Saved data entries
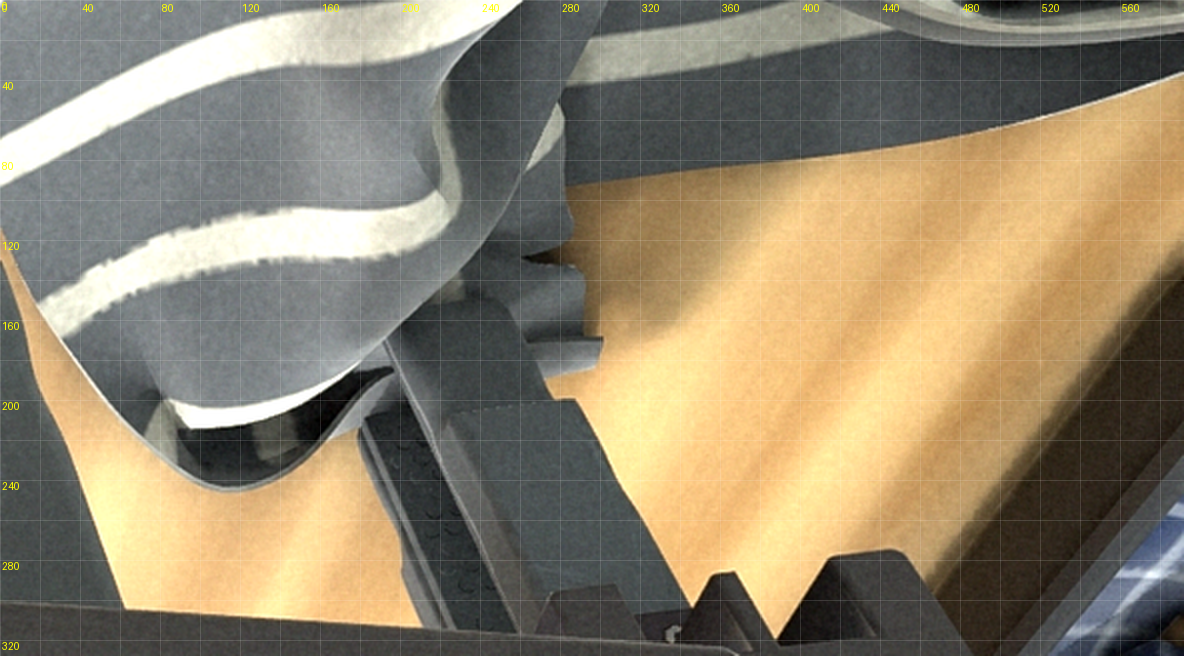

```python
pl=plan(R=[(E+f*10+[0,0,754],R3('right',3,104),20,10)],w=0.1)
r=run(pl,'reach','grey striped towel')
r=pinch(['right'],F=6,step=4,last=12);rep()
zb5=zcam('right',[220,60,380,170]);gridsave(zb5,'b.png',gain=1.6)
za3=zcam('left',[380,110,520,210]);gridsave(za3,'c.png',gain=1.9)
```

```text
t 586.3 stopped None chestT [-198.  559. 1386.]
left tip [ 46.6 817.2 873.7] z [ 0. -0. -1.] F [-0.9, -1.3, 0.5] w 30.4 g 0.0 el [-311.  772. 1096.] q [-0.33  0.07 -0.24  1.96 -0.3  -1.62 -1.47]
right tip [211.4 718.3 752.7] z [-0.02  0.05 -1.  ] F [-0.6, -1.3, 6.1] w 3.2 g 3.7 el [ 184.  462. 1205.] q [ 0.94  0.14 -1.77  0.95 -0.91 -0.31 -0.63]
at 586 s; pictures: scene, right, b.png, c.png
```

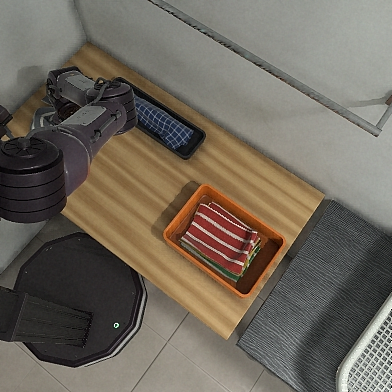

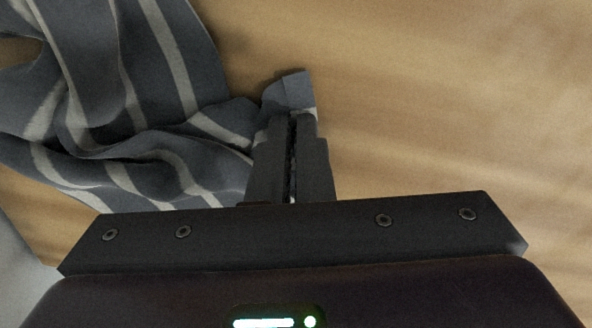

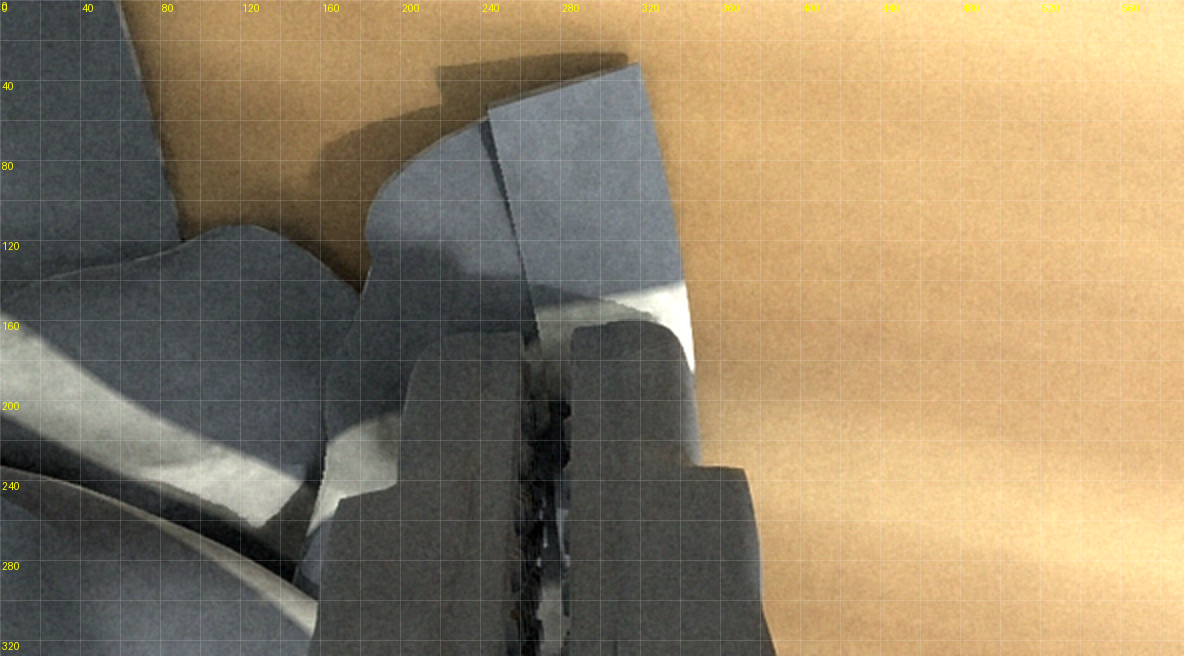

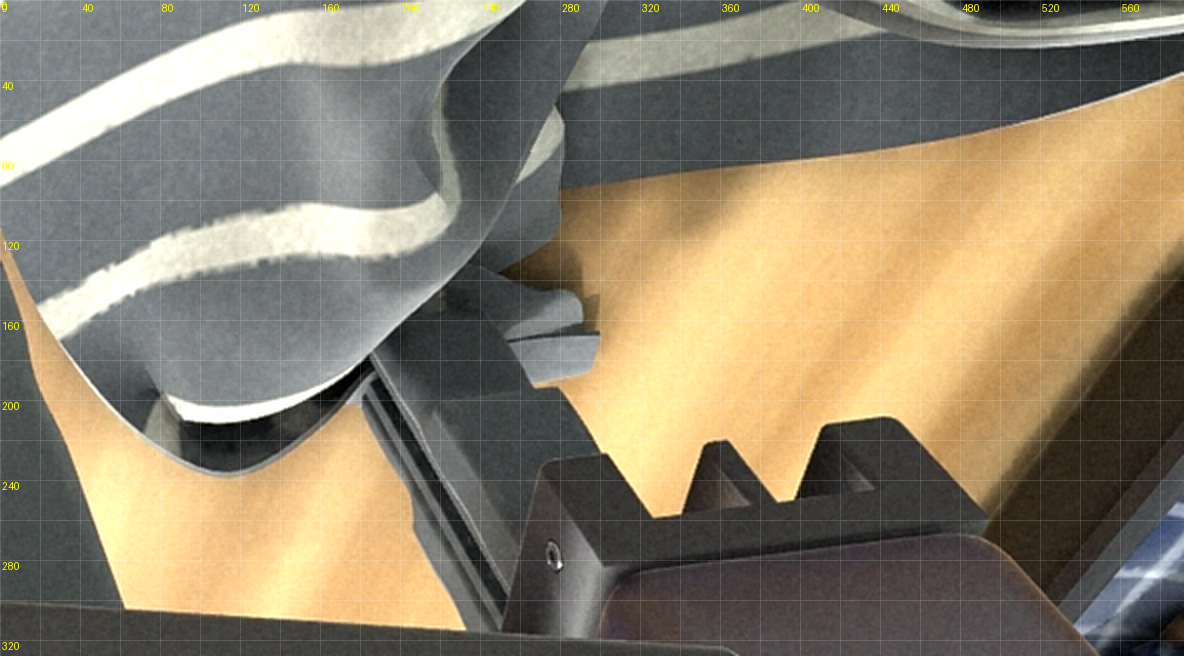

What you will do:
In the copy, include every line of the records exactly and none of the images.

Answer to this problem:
```python
pl=plan(R=[(E+f*10+[0,0,754],R3('right',3,104),20,10)],w=0.1)
r=run(pl,'reach','grey striped towel')
r=pinch(['right'],F=6,step=4,last=12);rep()
zb5=zcam('right',[220,60,380,170]);gridsave(zb5,'b.png',gain=1.6)
za3=zcam('left',[380,110,520,210]);gridsave(za3,'c.png',gain=1.9)
```

```text
t 586.3 stopped None chestT [-198.  559. 1386.]
left tip [ 46.6 817.2 873.7] z [ 0. -0. -1.] F [-0.9, -1.3, 0.5] w 30.4 g 0.0 el [-311.  772. 1096.] q [-0.33  0.07 -0.24  1.96 -0.3  -1.62 -1.47]
right tip [211.4 718.3 752.7] z [-0.02  0.05 -1.  ] F [-0.6, -1.3, 6.1] w 3.2 g 3.7 el [ 184.  462. 1205.] q [ 0.94  0.14 -1.77  0.95 -0.91 -0.31 -0.63]
at 586 s; pictures: scene, right, b.png, c.png
```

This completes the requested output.